|Arrests at the Wisconsin State Capitol|
There has been quite the brouhaha at the Wisconsin State Capitol recently with arrests and citations flying as the Solidarity Singers are hauled away in handcuffs for violating the administrative rule requiring permits for groups of more than 20 people.
And the police are within the law to do it and to keep doing it.
What the Singers seem to collectively ignore is that the right to assemble is no more absolute than any other right. If there is compelling state interest to manage that right for reasons that are applied evenly and fairly, the state can do so.
The freedom of assembly is not unlimited. The government may limit the freedom if the instance under consideration satisfies three conditions. First, the limitation must serve an important governmental interest. For example, a law preventing people from gathering to start a violent revolution is valid.
Second, the limitation must be content neutral.

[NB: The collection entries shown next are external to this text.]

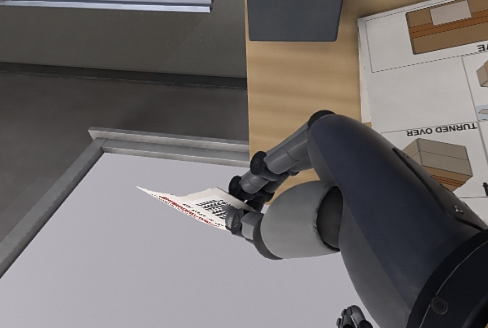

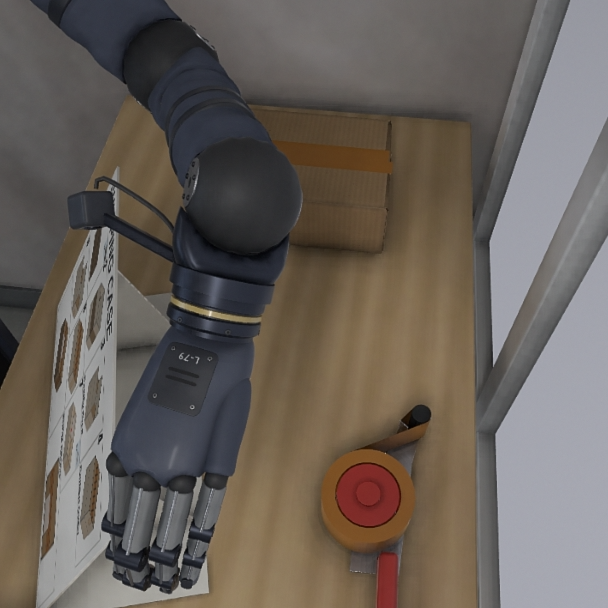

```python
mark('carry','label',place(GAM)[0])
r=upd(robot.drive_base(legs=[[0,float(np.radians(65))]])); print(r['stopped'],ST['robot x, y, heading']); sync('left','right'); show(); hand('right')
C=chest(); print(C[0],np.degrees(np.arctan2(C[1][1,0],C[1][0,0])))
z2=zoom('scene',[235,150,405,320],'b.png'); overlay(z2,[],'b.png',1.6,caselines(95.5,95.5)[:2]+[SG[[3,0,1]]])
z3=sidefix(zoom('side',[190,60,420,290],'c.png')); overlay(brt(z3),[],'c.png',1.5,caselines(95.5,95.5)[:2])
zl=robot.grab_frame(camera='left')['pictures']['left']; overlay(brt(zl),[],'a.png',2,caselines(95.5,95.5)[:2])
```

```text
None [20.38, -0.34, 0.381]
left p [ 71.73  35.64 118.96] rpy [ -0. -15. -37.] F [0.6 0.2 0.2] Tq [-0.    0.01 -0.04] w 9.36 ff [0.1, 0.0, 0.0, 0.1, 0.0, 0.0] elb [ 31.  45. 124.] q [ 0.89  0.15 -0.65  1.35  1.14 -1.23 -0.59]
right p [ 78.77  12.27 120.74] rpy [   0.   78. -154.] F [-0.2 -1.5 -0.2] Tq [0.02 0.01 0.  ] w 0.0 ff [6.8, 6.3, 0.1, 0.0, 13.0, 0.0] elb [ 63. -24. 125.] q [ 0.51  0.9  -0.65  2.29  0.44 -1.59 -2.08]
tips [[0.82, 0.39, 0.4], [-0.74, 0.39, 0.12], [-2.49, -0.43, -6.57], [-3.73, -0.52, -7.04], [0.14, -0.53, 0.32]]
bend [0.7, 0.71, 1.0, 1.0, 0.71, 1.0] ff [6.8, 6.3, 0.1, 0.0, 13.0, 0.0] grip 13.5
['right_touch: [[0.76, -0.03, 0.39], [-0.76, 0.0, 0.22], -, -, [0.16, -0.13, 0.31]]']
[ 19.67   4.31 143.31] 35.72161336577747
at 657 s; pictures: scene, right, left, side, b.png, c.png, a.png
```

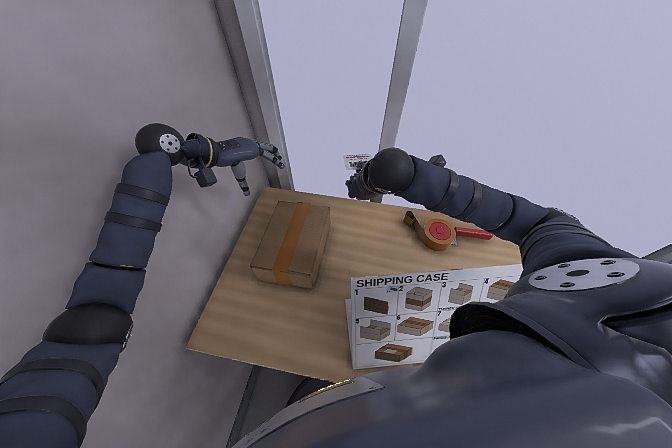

This means it must not control assemblies based on the kinds of people who gather, their reason for gathering, or their beliefs. A law preventing people from gathering to support flag burning, for example, would violate the freedom of assembly.
Third, the limitation must restrict the freedom of assembly as little as possible to serve the important governmental interest. In Cox v. New Hampshire (1941), for instance, the Supreme Court decided that the government may require permits for parading on public streets. As long as it issues the permits without discrimination (treating different groups unequally), the government may control the time, place, and manner of assemblies for the sake of public safety and convenience.
While I applaud the Singers in their efforts to keep pressure on the Walker administration and the Wisconsin State Legislature, their efforts are ultimately doomed to failure.
Now one could make the case that this is a long-running act of civil disobedience and that the SSA are knowingly violating the law to make a point. But that's not what I hear. What I hear is a constant appeal to the First Amendment.
But continuing to appeal to some absolutist interpretation of the First Amendment is akin to denying global warming: it's foolish in the face of the reality.